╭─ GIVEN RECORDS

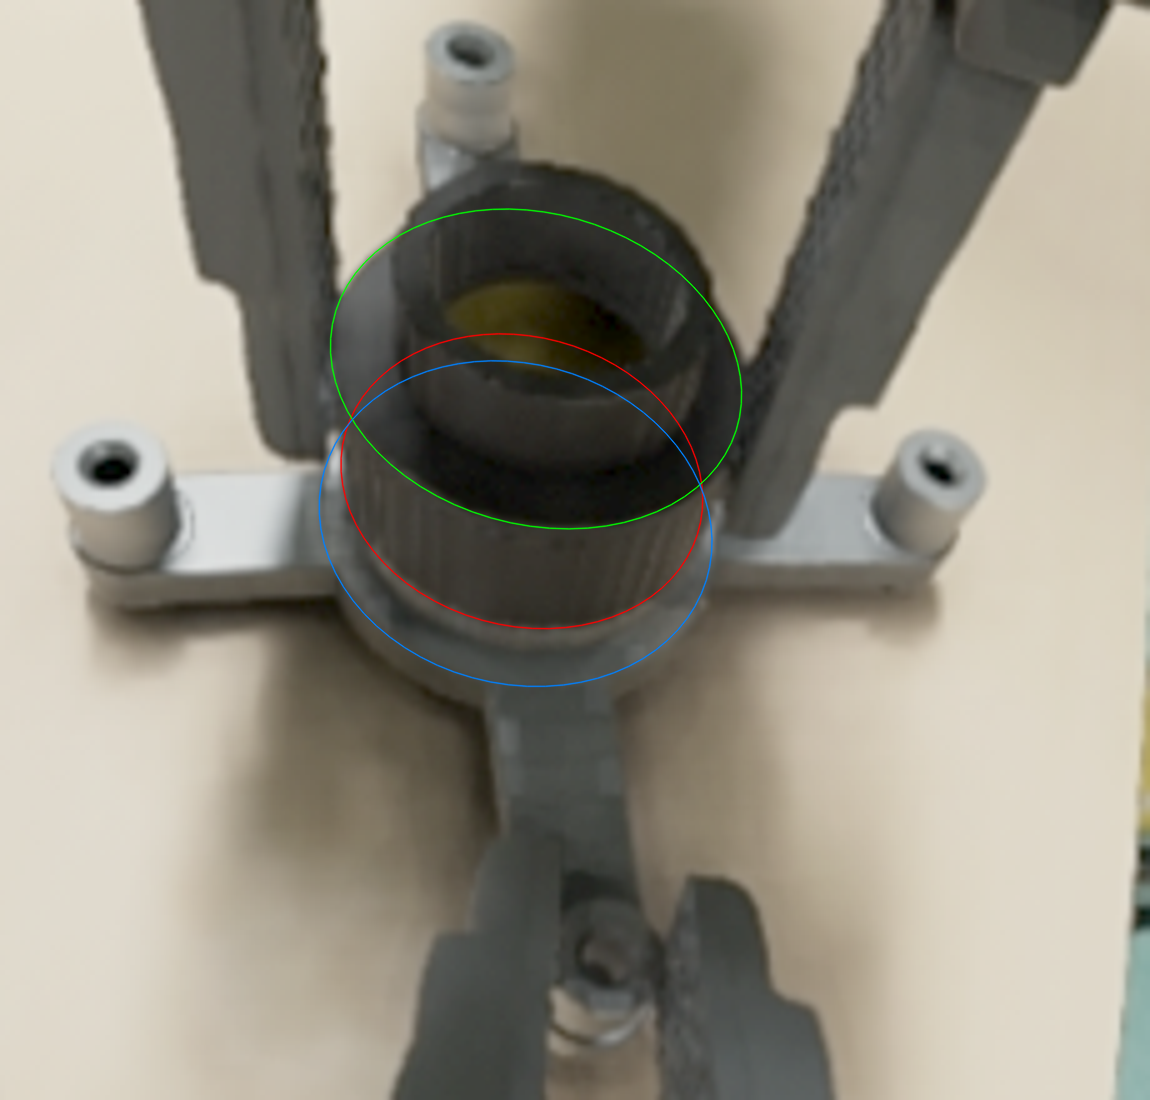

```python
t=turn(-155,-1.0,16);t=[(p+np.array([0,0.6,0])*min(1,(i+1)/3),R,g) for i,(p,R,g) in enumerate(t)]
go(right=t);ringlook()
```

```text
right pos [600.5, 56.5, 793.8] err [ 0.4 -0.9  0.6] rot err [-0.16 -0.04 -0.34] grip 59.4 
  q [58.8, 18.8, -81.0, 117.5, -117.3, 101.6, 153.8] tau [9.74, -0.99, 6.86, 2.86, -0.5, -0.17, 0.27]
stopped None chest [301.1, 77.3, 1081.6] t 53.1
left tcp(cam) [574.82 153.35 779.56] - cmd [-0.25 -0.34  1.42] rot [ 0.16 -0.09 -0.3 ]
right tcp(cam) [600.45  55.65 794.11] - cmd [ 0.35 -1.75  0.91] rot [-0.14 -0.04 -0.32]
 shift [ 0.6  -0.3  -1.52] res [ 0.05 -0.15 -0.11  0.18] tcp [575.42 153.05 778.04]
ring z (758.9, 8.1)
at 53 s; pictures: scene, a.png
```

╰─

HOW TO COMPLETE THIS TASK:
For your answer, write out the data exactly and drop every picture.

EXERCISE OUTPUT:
```python
t=turn(-155,-1.0,16);t=[(p+np.array([0,0.6,0])*min(1,(i+1)/3),R,g) for i,(p,R,g) in enumerate(t)]
go(right=t);ringlook()
```

```text
right pos [600.5, 56.5, 793.8] err [ 0.4 -0.9  0.6] rot err [-0.16 -0.04 -0.34] grip 59.4 
  q [58.8, 18.8, -81.0, 117.5, -117.3, 101.6, 153.8] tau [9.74, -0.99, 6.86, 2.86, -0.5, -0.17, 0.27]
stopped None chest [301.1, 77.3, 1081.6] t 53.1
left tcp(cam) [574.82 153.35 779.56] - cmd [-0.25 -0.34  1.42] rot [ 0.16 -0.09 -0.3 ]
right tcp(cam) [600.45  55.65 794.11] - cmd [ 0.35 -1.75  0.91] rot [-0.14 -0.04 -0.32]
 shift [ 0.6  -0.3  -1.52] res [ 0.05 -0.15 -0.11  0.18] tcp [575.42 153.05 778.04]
ring z (758.9, 8.1)
at 53 s; pictures: scene, a.png
```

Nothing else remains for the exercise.